1)BlackBerry is more secure than iOS, Android or Windows Phone. While it has a reputation for being a highly secure platform, no software has ironclad resistance against intruders. Julian Assange, a man who certainly knows a thing or two about the hacking underworld says iPhone, BlackBerry and Gmail users are all screwed when it comes to privacy.

With drastic cost-cutting measures being implemented, BlackBerry's resources may become overburdened and its security programming efforts may be impacted, resulting in a reduction in the level of sophistication of its security software. Furthermore, if BlackBerry's competitors felt that they were losing potential customers because of a perception that their security is weaker, they would easily fix the problem though software improvements and marketing. But competitors aren't showing any signs that they feel inferior in this regard. In fact, Apple may be gaining an edge in perceived security with its new iPhone fingerprint scanner (a must-have for employees who are prone to leaving their phone at the bar).

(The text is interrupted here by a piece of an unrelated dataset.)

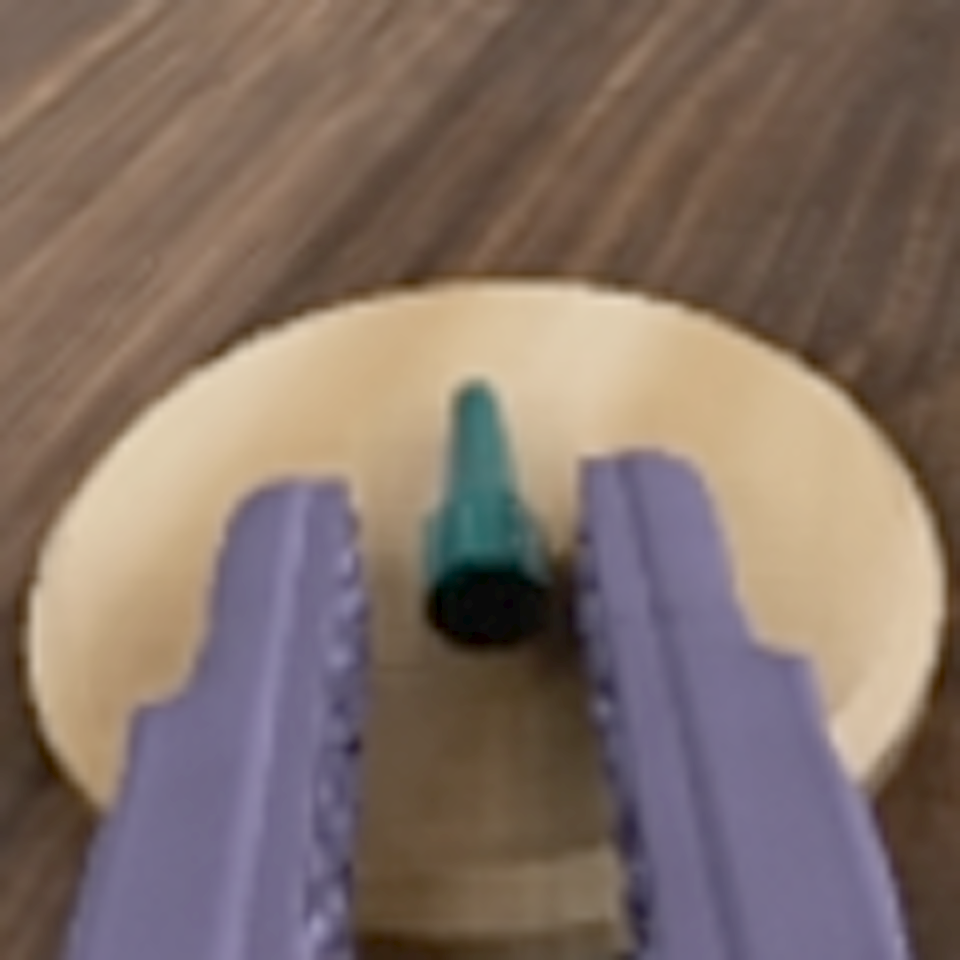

2) BlackBerry's patents are a huge asset. A lot of pundits state that BlackBerry has a patent portfolio worth billions. We heard this before from Kodak, which said its patents were worth up to $2.6B. But the true worth is only what someone else is willing to pay for them, which ended up being only $527M in Kodak's case.

3) BlackBerry is an acquisition target. The closest thing to an acquisition was Fairfax's tentative offer to take BlackBerry private. But perhaps they later decided that BlackBerry's state of affairs were too much of a disaster as the deal never closed. Another rumored suitor, Lenovo (OTCPK:LNVGY), can be ruled out now that it has purchased Google's Motorola unit. And certainly, Google's willingness to sell it cheaply hints at a larger problem: the smartphone business has become just another commoditized tech product with rapidly diminishing profit potential. Expect ASPs to decline much the way they have for personal computers. Given BlackBerry's position at the very bottom of the market, there may not be enough future revenue value left for anyone to consider buying it. Not anywhere north of $10/share anyways. Lenovo has agreed to buy Motorola from Google for $2.91B. That might be a good ballpark figure for estimating BlackBerry's wholesale value ($5-6/share range).

The stock has traded up to its 200-day moving average, but downtrends rarely end with v-bottom reversals. It's more common for a w-bottom or a long basing period to take place before a new trend begins in earnest. Especially considering that there hasn't been any unexpected fundamental developments (like a reversal in the earnings trend) to justify a sudden reversal in the stocks trajectory, it seems likely the stock will retest its 2013 lows. Given the strong balance sheet, it may be hard to argue a case for under $6 just yet, but it's equally hard to argue for it to be worth over $10 with it recently incurring disastrous losses. Just keep in mind that balance sheets of underperforming companies can deteriorate quickly. The clock is ticking.

Disclosure: I am short BBRY. I wrote this article myself, and it expresses my own opinions. I am not receiving compensation for it (other than from Seeking Alpha). I have no business relationship with any company whose stock is mentioned in this article.